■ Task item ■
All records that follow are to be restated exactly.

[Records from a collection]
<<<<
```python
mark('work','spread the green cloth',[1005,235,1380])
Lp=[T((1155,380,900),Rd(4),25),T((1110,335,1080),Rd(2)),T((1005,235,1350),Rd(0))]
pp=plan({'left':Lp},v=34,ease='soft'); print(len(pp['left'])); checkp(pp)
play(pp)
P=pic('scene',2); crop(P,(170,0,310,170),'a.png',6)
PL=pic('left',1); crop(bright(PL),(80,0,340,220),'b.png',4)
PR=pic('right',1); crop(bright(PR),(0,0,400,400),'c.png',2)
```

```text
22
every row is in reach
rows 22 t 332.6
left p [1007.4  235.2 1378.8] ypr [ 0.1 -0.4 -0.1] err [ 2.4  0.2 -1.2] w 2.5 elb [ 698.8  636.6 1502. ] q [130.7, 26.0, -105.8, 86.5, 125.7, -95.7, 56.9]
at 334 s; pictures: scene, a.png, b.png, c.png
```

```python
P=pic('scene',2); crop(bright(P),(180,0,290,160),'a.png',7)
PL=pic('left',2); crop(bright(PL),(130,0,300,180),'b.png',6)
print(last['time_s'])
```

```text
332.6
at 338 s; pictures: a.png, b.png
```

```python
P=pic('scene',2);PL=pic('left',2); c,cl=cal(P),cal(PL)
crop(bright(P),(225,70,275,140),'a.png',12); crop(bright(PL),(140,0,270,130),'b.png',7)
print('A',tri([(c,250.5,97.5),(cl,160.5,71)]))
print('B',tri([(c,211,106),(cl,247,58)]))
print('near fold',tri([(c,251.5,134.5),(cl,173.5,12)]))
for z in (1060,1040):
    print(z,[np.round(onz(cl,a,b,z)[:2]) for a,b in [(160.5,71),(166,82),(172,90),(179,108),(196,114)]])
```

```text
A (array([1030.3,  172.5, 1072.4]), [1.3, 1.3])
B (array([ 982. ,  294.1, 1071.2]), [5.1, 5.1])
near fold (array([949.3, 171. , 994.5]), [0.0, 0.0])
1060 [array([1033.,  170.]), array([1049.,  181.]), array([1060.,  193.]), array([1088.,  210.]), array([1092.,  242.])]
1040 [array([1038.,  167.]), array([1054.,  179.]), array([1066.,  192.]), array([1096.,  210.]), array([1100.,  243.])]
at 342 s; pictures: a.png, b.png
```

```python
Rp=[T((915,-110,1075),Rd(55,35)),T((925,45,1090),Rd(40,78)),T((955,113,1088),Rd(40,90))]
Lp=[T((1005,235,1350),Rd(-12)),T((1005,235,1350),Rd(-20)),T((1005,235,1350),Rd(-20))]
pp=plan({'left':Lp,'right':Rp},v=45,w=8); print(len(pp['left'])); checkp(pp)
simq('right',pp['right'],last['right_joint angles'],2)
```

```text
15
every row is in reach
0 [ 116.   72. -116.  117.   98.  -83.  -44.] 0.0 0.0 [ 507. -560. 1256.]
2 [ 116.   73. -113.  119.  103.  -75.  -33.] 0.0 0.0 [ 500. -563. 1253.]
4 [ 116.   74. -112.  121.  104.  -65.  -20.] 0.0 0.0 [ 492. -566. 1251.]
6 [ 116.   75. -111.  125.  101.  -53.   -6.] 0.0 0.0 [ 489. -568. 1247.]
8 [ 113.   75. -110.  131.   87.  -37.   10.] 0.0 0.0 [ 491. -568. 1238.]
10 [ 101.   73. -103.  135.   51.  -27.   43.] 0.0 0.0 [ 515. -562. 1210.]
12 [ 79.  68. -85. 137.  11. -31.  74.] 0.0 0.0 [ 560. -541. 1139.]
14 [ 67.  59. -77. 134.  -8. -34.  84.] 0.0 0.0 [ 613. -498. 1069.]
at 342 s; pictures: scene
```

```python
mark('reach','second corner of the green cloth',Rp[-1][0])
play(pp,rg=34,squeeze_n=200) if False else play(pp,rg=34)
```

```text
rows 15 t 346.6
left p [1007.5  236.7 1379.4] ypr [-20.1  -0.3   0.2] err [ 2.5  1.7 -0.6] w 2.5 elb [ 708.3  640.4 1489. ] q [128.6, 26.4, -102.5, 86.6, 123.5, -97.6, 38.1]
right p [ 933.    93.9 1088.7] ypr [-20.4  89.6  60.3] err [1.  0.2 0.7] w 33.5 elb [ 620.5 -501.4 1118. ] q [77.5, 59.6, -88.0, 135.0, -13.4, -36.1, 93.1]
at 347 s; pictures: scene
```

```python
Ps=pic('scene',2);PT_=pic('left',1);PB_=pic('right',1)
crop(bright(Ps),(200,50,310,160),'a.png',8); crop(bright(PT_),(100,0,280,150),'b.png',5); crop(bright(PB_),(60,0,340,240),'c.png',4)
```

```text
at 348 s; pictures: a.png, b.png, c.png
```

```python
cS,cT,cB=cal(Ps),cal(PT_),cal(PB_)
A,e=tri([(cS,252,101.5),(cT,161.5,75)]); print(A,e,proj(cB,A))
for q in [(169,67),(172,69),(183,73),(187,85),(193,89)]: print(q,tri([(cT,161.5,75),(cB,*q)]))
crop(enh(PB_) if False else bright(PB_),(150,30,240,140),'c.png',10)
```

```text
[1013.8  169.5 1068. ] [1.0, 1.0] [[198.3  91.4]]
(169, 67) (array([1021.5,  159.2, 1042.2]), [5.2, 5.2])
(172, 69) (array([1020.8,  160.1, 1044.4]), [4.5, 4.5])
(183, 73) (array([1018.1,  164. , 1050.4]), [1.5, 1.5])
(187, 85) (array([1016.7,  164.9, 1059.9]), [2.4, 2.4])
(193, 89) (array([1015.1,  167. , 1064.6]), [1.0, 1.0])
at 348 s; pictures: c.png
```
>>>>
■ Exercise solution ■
```python
mark('work','spread the green cloth',[1005,235,1380])
Lp=[T((1155,380,900),Rd(4),25),T((1110,335,1080),Rd(2)),T((1005,235,1350),Rd(0))]
pp=plan({'left':Lp},v=34,ease='soft'); print(len(pp['left'])); checkp(pp)
play(pp)
P=pic('scene',2); crop(P,(170,0,310,170),'a.png',6)
PL=pic('left',1); crop(bright(PL),(80,0,340,220),'b.png',4)
PR=pic('right',1); crop(bright(PR),(0,0,400,400),'c.png',2)
```

```text
22
every row is in reach
rows 22 t 332.6
left p [1007.4  235.2 1378.8] ypr [ 0.1 -0.4 -0.1] err [ 2.4  0.2 -1.2] w 2.5 elb [ 698.8  636.6 1502. ] q [130.7, 26.0, -105.8, 86.5, 125.7, -95.7, 56.9]
at 334 s; pictures: scene, a.png, b.png, c.png
```

```python
P=pic('scene',2); crop(bright(P),(180,0,290,160),'a.png',7)
PL=pic('left',2); crop(bright(PL),(130,0,300,180),'b.png',6)
print(last['time_s'])
```

```text
332.6
at 338 s; pictures: a.png, b.png
```

```python
P=pic('scene',2);PL=pic('left',2); c,cl=cal(P),cal(PL)
crop(bright(P),(225,70,275,140),'a.png',12); crop(bright(PL),(140,0,270,130),'b.png',7)
print('A',tri([(c,250.5,97.5),(cl,160.5,71)]))
print('B',tri([(c,211,106),(cl,247,58)]))
print('near fold',tri([(c,251.5,134.5),(cl,173.5,12)]))
for z in (1060,1040):
    print(z,[np.round(onz(cl,a,b,z)[:2]) for a,b in [(160.5,71),(166,82),(172,90),(179,108),(196,114)]])
```

```text
A (array([1030.3,  172.5, 1072.4]), [1.3, 1.3])
B (array([ 982. ,  294.1, 1071.2]), [5.1, 5.1])
near fold (array([949.3, 171. , 994.5]), [0.0, 0.0])
1060 [array([1033.,  170.]), array([1049.,  181.]), array([1060.,  193.]), array([1088.,  210.]), array([1092.,  242.])]
1040 [array([1038.,  167.]), array([1054.,  179.]), array([1066.,  192.]), array([1096.,  210.]), array([1100.,  243.])]
at 342 s; pictures: a.png, b.png
```

```python
Rp=[T((915,-110,1075),Rd(55,35)),T((925,45,1090),Rd(40,78)),T((955,113,1088),Rd(40,90))]
Lp=[T((1005,235,1350),Rd(-12)),T((1005,235,1350),Rd(-20)),T((1005,235,1350),Rd(-20))]
pp=plan({'left':Lp,'right':Rp},v=45,w=8); print(len(pp['left'])); checkp(pp)
simq('right',pp['right'],last['right_joint angles'],2)
```

```text
15
every row is in reach
0 [ 116.   72. -116.  117.   98.  -83.  -44.] 0.0 0.0 [ 507. -560. 1256.]
2 [ 116.   73. -113.  119.  103.  -75.  -33.] 0.0 0.0 [ 500. -563. 1253.]
4 [ 116.   74. -112.  121.  104.  -65.  -20.] 0.0 0.0 [ 492. -566. 1251.]
6 [ 116.   75. -111.  125.  101.  -53.   -6.] 0.0 0.0 [ 489. -568. 1247.]
8 [ 113.   75. -110.  131.   87.  -37.   10.] 0.0 0.0 [ 491. -568. 1238.]
10 [ 101.   73. -103.  135.   51.  -27.   43.] 0.0 0.0 [ 515. -562. 1210.]
12 [ 79.  68. -85. 137.  11. -31.  74.] 0.0 0.0 [ 560. -541. 1139.]
14 [ 67.  59. -77. 134.  -8. -34.  84.] 0.0 0.0 [ 613. -498. 1069.]
at 342 s; pictures: scene
```

```python
mark('reach','second corner of the green cloth',Rp[-1][0])
play(pp,rg=34,squeeze_n=200) if False else play(pp,rg=34)
```

```text
rows 15 t 346.6
left p [1007.5  236.7 1379.4] ypr [-20.1  -0.3   0.2] err [ 2.5  1.7 -0.6] w 2.5 elb [ 708.3  640.4 1489. ] q [128.6, 26.4, -102.5, 86.6, 123.5, -97.6, 38.1]
right p [ 933.    93.9 1088.7] ypr [-20.4  89.6  60.3] err [1.  0.2 0.7] w 33.5 elb [ 620.5 -501.4 1118. ] q [77.5, 59.6, -88.0, 135.0, -13.4, -36.1, 93.1]
at 347 s; pictures: scene
```

```python
Ps=pic('scene',2);PT_=pic('left',1);PB_=pic('right',1)
crop(bright(Ps),(200,50,310,160),'a.png',8); crop(bright(PT_),(100,0,280,150),'b.png',5); crop(bright(PB_),(60,0,340,240),'c.png',4)
```

```text
at 348 s; pictures: a.png, b.png, c.png
```

```python
cS,cT,cB=cal(Ps),cal(PT_),cal(PB_)
A,e=tri([(cS,252,101.5),(cT,161.5,75)]); print(A,e,proj(cB,A))
for q in [(169,67),(172,69),(183,73),(187,85),(193,89)]: print(q,tri([(cT,161.5,75),(cB,*q)]))
crop(enh(PB_) if False else bright(PB_),(150,30,240,140),'c.png',10)
```

```text
[1013.8  169.5 1068. ] [1.0, 1.0] [[198.3  91.4]]
(169, 67) (array([1021.5,  159.2, 1042.2]), [5.2, 5.2])
(172, 69) (array([1020.8,  160.1, 1044.4]), [4.5, 4.5])
(183, 73) (array([1018.1,  164. , 1050.4]), [1.5, 1.5])
(187, 85) (array([1016.7,  164.9, 1059.9]), [2.4, 2.4])
(193, 89) (array([1015.1,  167. , 1064.6]), [1.0, 1.0])
at 348 s; pictures: c.png
```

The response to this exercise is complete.